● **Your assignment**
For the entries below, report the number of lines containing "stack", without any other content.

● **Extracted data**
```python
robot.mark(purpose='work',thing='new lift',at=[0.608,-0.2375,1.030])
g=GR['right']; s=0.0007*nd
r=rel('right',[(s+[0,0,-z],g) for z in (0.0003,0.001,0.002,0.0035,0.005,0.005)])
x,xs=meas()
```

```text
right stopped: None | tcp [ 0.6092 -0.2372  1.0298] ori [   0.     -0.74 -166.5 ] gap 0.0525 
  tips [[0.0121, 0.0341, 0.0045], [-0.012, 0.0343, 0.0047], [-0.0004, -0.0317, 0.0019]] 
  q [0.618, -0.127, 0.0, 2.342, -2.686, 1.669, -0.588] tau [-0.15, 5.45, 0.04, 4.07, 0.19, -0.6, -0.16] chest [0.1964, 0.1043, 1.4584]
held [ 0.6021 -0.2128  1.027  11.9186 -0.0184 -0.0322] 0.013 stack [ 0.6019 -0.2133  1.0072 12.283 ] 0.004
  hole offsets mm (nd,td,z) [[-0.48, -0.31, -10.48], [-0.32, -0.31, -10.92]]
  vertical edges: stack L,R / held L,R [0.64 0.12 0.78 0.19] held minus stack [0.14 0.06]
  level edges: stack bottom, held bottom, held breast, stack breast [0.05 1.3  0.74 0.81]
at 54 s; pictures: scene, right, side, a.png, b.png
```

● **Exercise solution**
3